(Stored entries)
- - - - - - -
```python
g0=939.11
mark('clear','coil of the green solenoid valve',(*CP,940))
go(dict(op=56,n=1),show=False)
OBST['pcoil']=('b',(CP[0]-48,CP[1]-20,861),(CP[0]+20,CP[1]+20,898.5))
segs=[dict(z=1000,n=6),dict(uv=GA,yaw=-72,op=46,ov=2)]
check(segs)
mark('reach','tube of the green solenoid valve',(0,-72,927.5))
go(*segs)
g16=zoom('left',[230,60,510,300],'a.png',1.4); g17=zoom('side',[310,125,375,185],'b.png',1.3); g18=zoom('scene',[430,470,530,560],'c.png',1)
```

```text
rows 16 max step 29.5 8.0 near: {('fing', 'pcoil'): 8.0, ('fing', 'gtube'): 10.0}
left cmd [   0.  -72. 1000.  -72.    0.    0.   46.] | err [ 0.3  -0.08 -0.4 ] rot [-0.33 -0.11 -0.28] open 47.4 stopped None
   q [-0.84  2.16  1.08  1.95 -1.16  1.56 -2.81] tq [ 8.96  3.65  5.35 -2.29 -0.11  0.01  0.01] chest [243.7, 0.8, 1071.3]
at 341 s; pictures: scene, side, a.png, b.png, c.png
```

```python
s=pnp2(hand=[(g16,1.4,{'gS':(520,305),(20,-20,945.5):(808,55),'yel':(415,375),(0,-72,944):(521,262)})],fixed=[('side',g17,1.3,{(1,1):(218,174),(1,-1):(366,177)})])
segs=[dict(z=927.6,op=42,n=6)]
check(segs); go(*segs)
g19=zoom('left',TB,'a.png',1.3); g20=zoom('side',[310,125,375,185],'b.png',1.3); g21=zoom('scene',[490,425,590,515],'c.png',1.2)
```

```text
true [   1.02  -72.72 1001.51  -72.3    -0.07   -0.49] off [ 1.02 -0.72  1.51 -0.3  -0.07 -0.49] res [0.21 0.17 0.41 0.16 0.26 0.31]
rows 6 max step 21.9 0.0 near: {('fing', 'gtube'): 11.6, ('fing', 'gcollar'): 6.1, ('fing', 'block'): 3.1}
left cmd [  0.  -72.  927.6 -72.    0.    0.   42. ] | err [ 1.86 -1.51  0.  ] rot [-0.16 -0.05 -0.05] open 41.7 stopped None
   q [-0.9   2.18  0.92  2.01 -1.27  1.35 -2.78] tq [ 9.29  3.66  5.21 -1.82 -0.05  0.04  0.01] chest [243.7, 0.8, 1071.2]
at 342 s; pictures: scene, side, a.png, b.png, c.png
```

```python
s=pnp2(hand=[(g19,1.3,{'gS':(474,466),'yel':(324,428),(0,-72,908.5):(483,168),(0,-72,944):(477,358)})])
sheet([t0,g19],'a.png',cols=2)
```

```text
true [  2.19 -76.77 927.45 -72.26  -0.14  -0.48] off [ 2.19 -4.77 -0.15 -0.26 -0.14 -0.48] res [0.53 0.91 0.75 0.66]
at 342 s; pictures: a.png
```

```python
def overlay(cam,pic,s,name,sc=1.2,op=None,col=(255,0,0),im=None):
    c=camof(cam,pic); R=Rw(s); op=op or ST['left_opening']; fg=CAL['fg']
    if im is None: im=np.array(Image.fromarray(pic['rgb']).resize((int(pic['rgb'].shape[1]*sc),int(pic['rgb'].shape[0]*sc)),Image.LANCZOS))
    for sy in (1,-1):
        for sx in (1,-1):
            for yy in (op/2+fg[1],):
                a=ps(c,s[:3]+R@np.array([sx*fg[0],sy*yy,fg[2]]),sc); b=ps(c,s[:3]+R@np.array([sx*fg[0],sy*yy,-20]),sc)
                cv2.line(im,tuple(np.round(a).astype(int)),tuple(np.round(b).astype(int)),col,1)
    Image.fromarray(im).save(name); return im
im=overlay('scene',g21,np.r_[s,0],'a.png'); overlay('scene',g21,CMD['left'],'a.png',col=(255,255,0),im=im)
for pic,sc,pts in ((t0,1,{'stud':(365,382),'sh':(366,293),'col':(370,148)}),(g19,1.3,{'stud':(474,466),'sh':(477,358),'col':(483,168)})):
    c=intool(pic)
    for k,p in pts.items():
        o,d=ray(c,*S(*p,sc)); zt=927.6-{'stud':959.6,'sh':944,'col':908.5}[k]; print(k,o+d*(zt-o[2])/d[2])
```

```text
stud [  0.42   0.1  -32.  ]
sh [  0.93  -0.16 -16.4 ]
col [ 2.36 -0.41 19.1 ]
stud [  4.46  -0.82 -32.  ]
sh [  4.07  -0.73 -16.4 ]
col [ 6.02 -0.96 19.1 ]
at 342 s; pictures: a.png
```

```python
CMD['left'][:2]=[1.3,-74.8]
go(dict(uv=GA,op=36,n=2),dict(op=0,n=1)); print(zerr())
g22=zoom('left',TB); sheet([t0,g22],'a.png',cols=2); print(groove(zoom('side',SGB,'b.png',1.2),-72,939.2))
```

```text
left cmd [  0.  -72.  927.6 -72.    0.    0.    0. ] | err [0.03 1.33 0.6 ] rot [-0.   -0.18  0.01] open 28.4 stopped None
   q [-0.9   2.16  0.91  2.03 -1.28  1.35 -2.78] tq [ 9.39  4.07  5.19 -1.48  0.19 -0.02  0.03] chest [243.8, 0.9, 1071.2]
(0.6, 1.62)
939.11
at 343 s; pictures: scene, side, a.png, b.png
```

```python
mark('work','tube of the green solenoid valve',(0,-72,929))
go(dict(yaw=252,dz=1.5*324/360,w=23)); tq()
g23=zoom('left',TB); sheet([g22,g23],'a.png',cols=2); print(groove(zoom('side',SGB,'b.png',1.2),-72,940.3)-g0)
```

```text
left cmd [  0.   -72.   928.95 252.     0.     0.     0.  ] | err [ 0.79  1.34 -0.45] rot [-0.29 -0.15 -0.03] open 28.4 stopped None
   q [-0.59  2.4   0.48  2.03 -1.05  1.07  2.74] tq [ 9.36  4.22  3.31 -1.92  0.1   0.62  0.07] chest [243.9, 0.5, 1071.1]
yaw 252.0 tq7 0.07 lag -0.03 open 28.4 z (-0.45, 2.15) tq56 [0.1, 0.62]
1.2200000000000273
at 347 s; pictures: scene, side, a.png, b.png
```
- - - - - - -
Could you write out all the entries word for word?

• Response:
```python
g0=939.11
mark('clear','coil of the green solenoid valve',(*CP,940))
go(dict(op=56,n=1),show=False)
OBST['pcoil']=('b',(CP[0]-48,CP[1]-20,861),(CP[0]+20,CP[1]+20,898.5))
segs=[dict(z=1000,n=6),dict(uv=GA,yaw=-72,op=46,ov=2)]
check(segs)
mark('reach','tube of the green solenoid valve',(0,-72,927.5))
go(*segs)
g16=zoom('left',[230,60,510,300],'a.png',1.4); g17=zoom('side',[310,125,375,185],'b.png',1.3); g18=zoom('scene',[430,470,530,560],'c.png',1)
```

```text
rows 16 max step 29.5 8.0 near: {('fing', 'pcoil'): 8.0, ('fing', 'gtube'): 10.0}
left cmd [   0.  -72. 1000.  -72.    0.    0.   46.] | err [ 0.3  -0.08 -0.4 ] rot [-0.33 -0.11 -0.28] open 47.4 stopped None
   q [-0.84  2.16  1.08  1.95 -1.16  1.56 -2.81] tq [ 8.96  3.65  5.35 -2.29 -0.11  0.01  0.01] chest [243.7, 0.8, 1071.3]
at 341 s; pictures: scene, side, a.png, b.png, c.png
```

```python
s=pnp2(hand=[(g16,1.4,{'gS':(520,305),(20,-20,945.5):(808,55),'yel':(415,375),(0,-72,944):(521,262)})],fixed=[('side',g17,1.3,{(1,1):(218,174),(1,-1):(366,177)})])
segs=[dict(z=927.6,op=42,n=6)]
check(segs); go(*segs)
g19=zoom('left',TB,'a.png',1.3); g20=zoom('side',[310,125,375,185],'b.png',1.3); g21=zoom('scene',[490,425,590,515],'c.png',1.2)
```

```text
true [   1.02  -72.72 1001.51  -72.3    -0.07   -0.49] off [ 1.02 -0.72  1.51 -0.3  -0.07 -0.49] res [0.21 0.17 0.41 0.16 0.26 0.31]
rows 6 max step 21.9 0.0 near: {('fing', 'gtube'): 11.6, ('fing', 'gcollar'): 6.1, ('fing', 'block'): 3.1}
left cmd [  0.  -72.  927.6 -72.    0.    0.   42. ] | err [ 1.86 -1.51  0.  ] rot [-0.16 -0.05 -0.05] open 41.7 stopped None
   q [-0.9   2.18  0.92  2.01 -1.27  1.35 -2.78] tq [ 9.29  3.66  5.21 -1.82 -0.05  0.04  0.01] chest [243.7, 0.8, 1071.2]
at 342 s; pictures: scene, side, a.png, b.png, c.png
```

```python
s=pnp2(hand=[(g19,1.3,{'gS':(474,466),'yel':(324,428),(0,-72,908.5):(483,168),(0,-72,944):(477,358)})])
sheet([t0,g19],'a.png',cols=2)
```

```text
true [  2.19 -76.77 927.45 -72.26  -0.14  -0.48] off [ 2.19 -4.77 -0.15 -0.26 -0.14 -0.48] res [0.53 0.91 0.75 0.66]
at 342 s; pictures: a.png
```

```python
def overlay(cam,pic,s,name,sc=1.2,op=None,col=(255,0,0),im=None):
    c=camof(cam,pic); R=Rw(s); op=op or ST['left_opening']; fg=CAL['fg']
    if im is None: im=np.array(Image.fromarray(pic['rgb']).resize((int(pic['rgb'].shape[1]*sc),int(pic['rgb'].shape[0]*sc)),Image.LANCZOS))
    for sy in (1,-1):
        for sx in (1,-1):
            for yy in (op/2+fg[1],):
                a=ps(c,s[:3]+R@np.array([sx*fg[0],sy*yy,fg[2]]),sc); b=ps(c,s[:3]+R@np.array([sx*fg[0],sy*yy,-20]),sc)
                cv2.line(im,tuple(np.round(a).astype(int)),tuple(np.round(b).astype(int)),col,1)
    Image.fromarray(im).save(name); return im
im=overlay('scene',g21,np.r_[s,0],'a.png'); overlay('scene',g21,CMD['left'],'a.png',col=(255,255,0),im=im)
for pic,sc,pts in ((t0,1,{'stud':(365,382),'sh':(366,293),'col':(370,148)}),(g19,1.3,{'stud':(474,466),'sh':(477,358),'col':(483,168)})):
    c=intool(pic)
    for k,p in pts.items():
        o,d=ray(c,*S(*p,sc)); zt=927.6-{'stud':959.6,'sh':944,'col':908.5}[k]; print(k,o+d*(zt-o[2])/d[2])
```

```text
stud [  0.42   0.1  -32.  ]
sh [  0.93  -0.16 -16.4 ]
col [ 2.36 -0.41 19.1 ]
stud [  4.46  -0.82 -32.  ]
sh [  4.07  -0.73 -16.4 ]
col [ 6.02 -0.96 19.1 ]
at 342 s; pictures: a.png
```

```python
CMD['left'][:2]=[1.3,-74.8]
go(dict(uv=GA,op=36,n=2),dict(op=0,n=1)); print(zerr())
g22=zoom('left',TB); sheet([t0,g22],'a.png',cols=2); print(groove(zoom('side',SGB,'b.png',1.2),-72,939.2))
```

```text
left cmd [  0.  -72.  927.6 -72.    0.    0.    0. ] | err [0.03 1.33 0.6 ] rot [-0.   -0.18  0.01] open 28.4 stopped None
   q [-0.9   2.16  0.91  2.03 -1.28  1.35 -2.78] tq [ 9.39  4.07  5.19 -1.48  0.19 -0.02  0.03] chest [243.8, 0.9, 1071.2]
(0.6, 1.62)
939.11
at 343 s; pictures: scene, side, a.png, b.png
```

```python
mark('work','tube of the green solenoid valve',(0,-72,929))
go(dict(yaw=252,dz=1.5*324/360,w=23)); tq()
g23=zoom('left',TB); sheet([g22,g23],'a.png',cols=2); print(groove(zoom('side',SGB,'b.png',1.2),-72,940.3)-g0)
```

```text
left cmd [  0.   -72.   928.95 252.     0.     0.     0.  ] | err [ 0.79  1.34 -0.45] rot [-0.29 -0.15 -0.03] open 28.4 stopped None
   q [-0.59  2.4   0.48  2.03 -1.05  1.07  2.74] tq [ 9.36  4.22  3.31 -1.92  0.1   0.62  0.07] chest [243.9, 0.5, 1071.1]
yaw 252.0 tq7 0.07 lag -0.03 open 28.4 z (-0.45, 2.15) tq56 [0.1, 0.62]
1.2200000000000273
at 347 s; pictures: scene, side, a.png, b.png
```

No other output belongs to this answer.